In the field of history, the challenge posed by the transformation of the current curriculum overflows the mere incorporation of social or cultural diversities as historical subjects, or their views on the past, grouped or securing them the great An account of a “national history” still anchored in the Creole prism and the “Chilean”. Nor is it restricted to a simple superficial measure of revision of school texts, as proposed in the case of indigenous peoples by the current government of Sebastián Piñera, focusing on the shaping of a commission of “experts”, for the best of Cases adjust the content of the school textbooks or the curriculum itself to a neo-liberal multicultural narrative. This narrative has been characterized by exalting diversity and cultural difference, while leaving intact and reinforces the structural conditions of power, racism and subordination that indigenous peoples live today.
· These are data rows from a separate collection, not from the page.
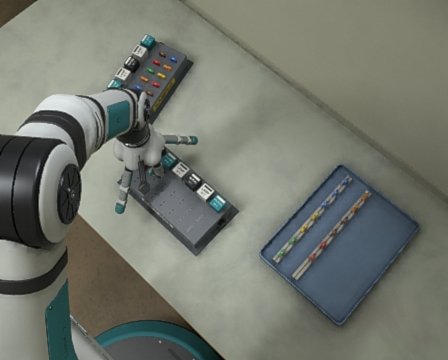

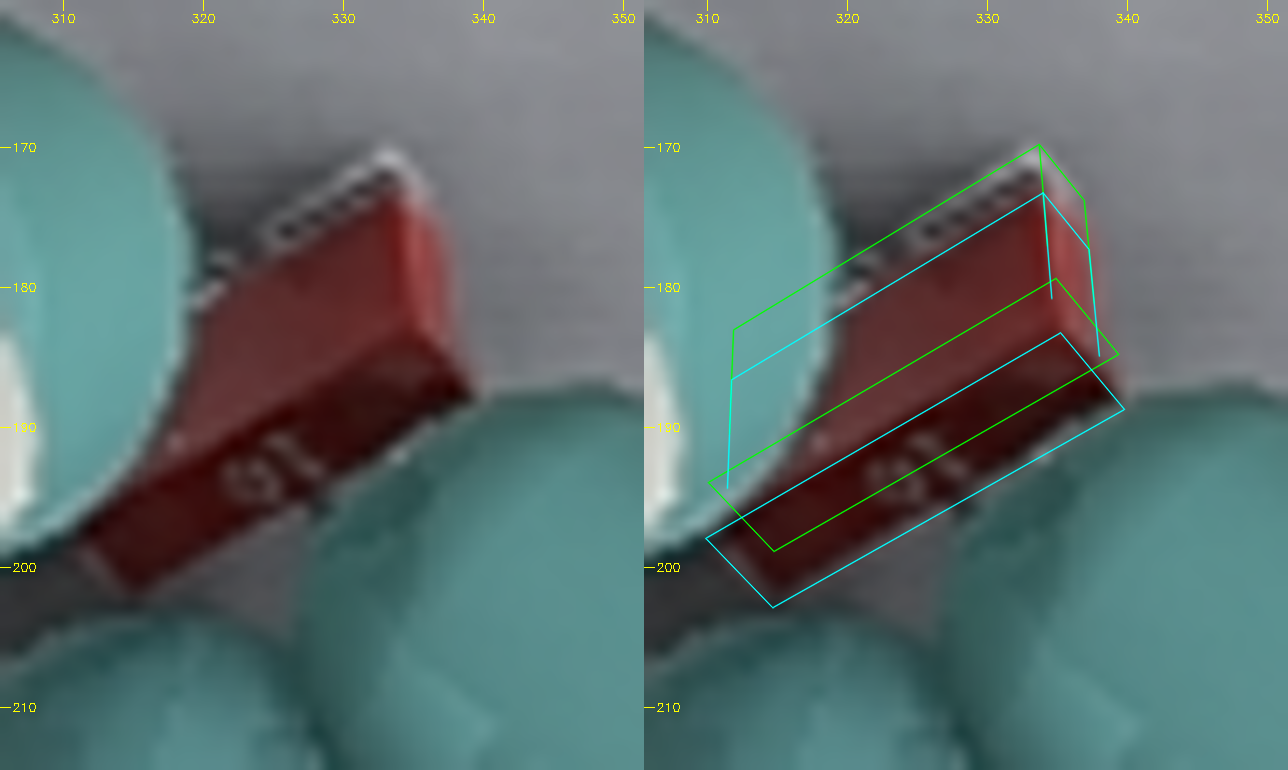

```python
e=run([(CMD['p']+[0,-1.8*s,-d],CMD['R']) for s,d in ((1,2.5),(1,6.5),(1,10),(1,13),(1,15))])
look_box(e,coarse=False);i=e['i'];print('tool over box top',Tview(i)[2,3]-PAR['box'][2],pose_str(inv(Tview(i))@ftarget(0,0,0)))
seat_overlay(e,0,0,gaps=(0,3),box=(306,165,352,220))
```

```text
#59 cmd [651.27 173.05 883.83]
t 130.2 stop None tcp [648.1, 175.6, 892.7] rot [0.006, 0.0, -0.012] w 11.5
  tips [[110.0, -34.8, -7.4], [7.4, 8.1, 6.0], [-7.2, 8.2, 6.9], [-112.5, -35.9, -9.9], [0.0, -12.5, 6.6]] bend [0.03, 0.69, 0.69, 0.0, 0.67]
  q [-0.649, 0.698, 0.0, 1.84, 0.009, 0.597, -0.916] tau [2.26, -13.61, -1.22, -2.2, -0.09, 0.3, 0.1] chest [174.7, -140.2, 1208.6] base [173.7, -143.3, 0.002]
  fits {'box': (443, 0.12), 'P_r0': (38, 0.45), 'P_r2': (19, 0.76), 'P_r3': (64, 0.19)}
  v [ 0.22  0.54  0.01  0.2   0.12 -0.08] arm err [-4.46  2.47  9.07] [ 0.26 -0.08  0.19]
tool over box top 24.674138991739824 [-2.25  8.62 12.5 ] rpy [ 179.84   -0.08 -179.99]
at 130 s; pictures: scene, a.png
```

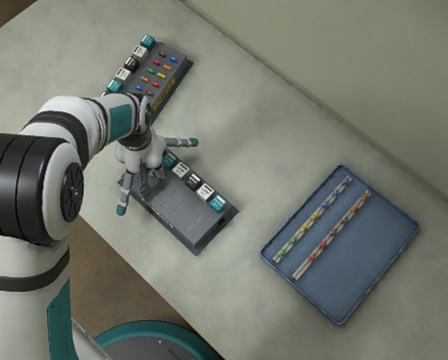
Tukulpan zugu It is, among other Mapuche expressions, to exercise our capacity to dialogue with history, to bring to our present the living past, to recreate, to reconstruct events and knowledge, to explain the present, to obtain learning and to project the future. Tukulpan zugu: An urgent challenge in our time, which will allow us to travel from the demand of obligatory history to the transformation of the curriculum and to a deep reflection of the educational system. As part of this challenge, complex and non-adversary, the debate should be opened to take charge of genocide, colonization, plundering, implicit and naturalized racism in the formation of the Chilean State and its educational institutions in our Territories. As part of this challenge, it is urgent that the new generations should recognize that despite genocide and colonization, indigenous peoples and the Mapuche people are living peoples; Not petrified identities that have taxed the story of the crossbreeding that founded Chilean nationalism. It is the challenge to self-recognize that we have a language like Mapuzügun, not a dialect; To assume that we do not belong to the social place and of subordination that we have been assigned, such as servants, pawns, excellent gardeners (in the words of Villalobos), domestic workers, terrorists or appendices to a Chilean history of supplanting It plays in our own territories. It is the challenge of getting to know our diversities and contradictions, the importance of defending life in our history and the indispensable struggle for freedom and decolonization that we feel proud of.
The new generations settled in our territories – and those who come to be integrated – have the right to speak frankly with this living past and with our present. Not only to rediscover, coexist and co-exist, but also to confront creatively these times of danger and interweaving creatively alternatives and New Horizons.

The content poured in this opinion column is the sole responsibility of its author, and does not necessarily reflect the editorial line or position of the counter.